Drawers - horizontal compartments, usually components of chests of drawers or parts of counters - receptacles for stuff - by category usually ; socks, shorts, shirts, spoons, tickets, clips, all depending of course on location and function. All but one, the “junk “drawer, a container of miscellaneous, the diverse, the unclassifiable. Most every household has at least one, sometimes more, competing with hooks and nooks and crannies, now empty, intended as places where stuff should reside but sometimes doesn’t .
When we moved from the Keys, I did most of the unpacking but I don’t remember a box marked “junk drawer “, yet I suspect our Key West home had one. Did we have to start over ? The old stuff forgotten, abandoned or just lost ?

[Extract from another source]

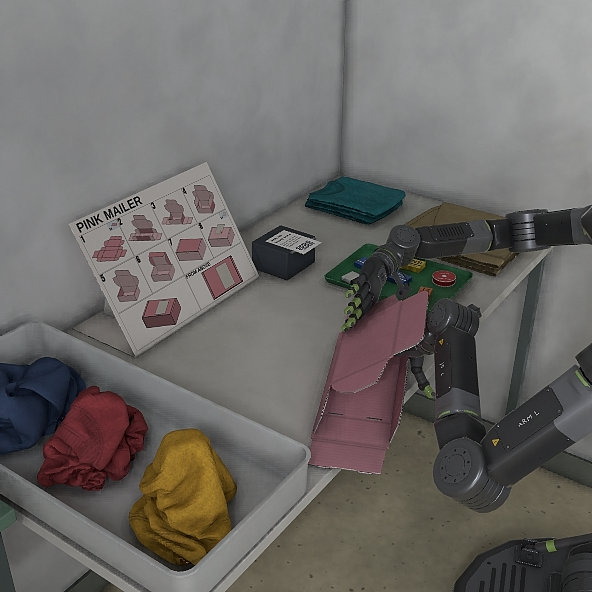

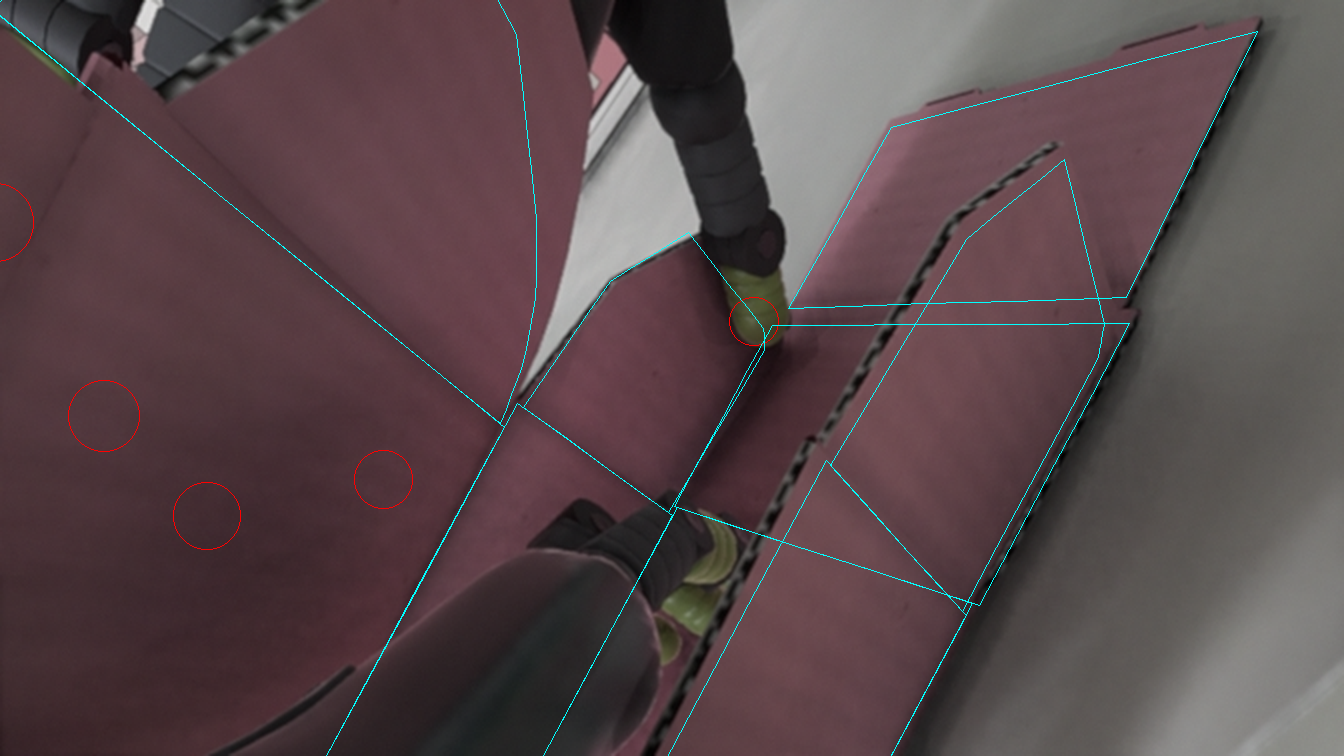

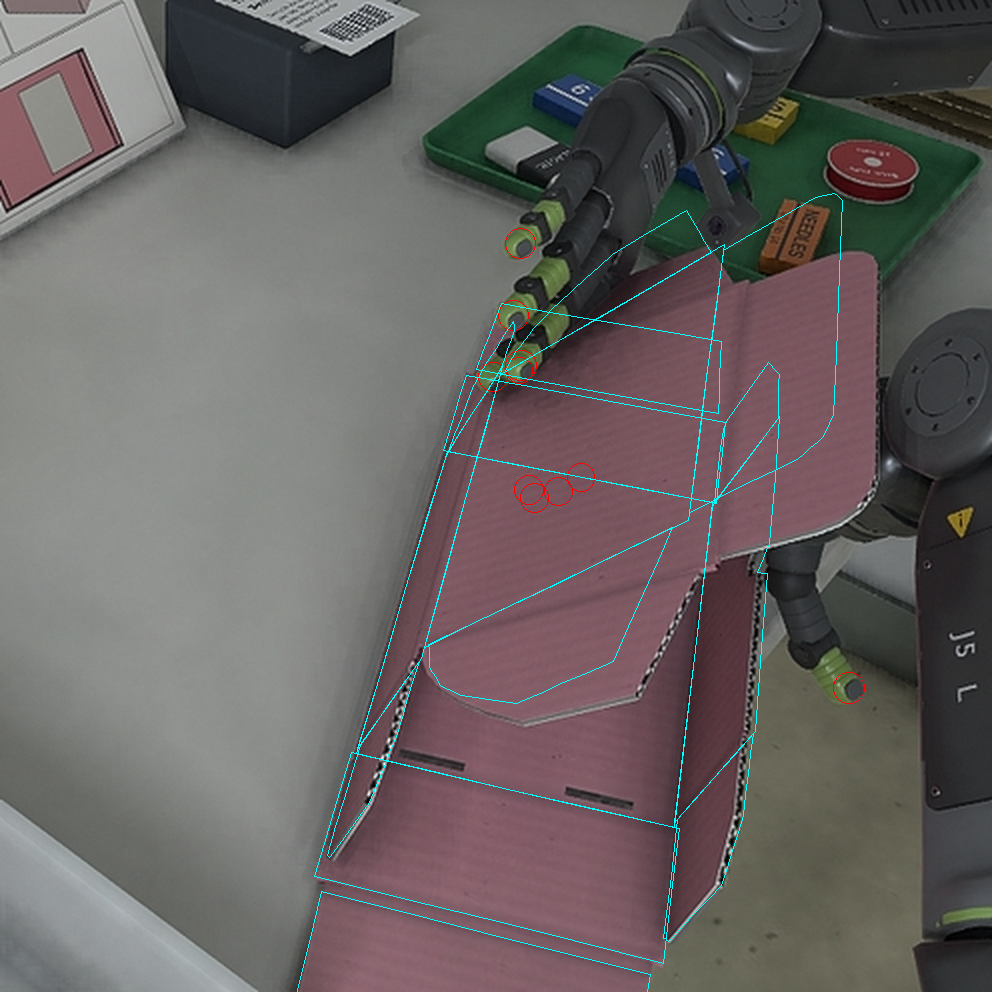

Our primary junk drawer is in the kitchen, near the door to the garage. It is a veritable treasure trove of stuff. Topped by menus from the Chinese take-out and other fooderies like _the No Frills Grill, next plastic bags of screws and stuff, suction hooks, tape measures, plastic bottle caps, bagged reels of black tape, coaxial connectors, door stoppers, short pieces of chain, souvenir tags, keys to locks long forgotten, tools that never quite made it home and things once ordered and long forgotten.
Elsewhere in the kitchen is one other drawer that defies categorization. It holds logically enough batteries of all sizes, yet it shares its space with various pet medications and my brand of cough drops. How this arrangement was first decided remains a mystery but it has served for many years and since we know this is where we look when we want this stuff, why question ? Rules of thumb you have to know where to look or you’ll never find it unless you remember the last time you noticed it somewhere out of place.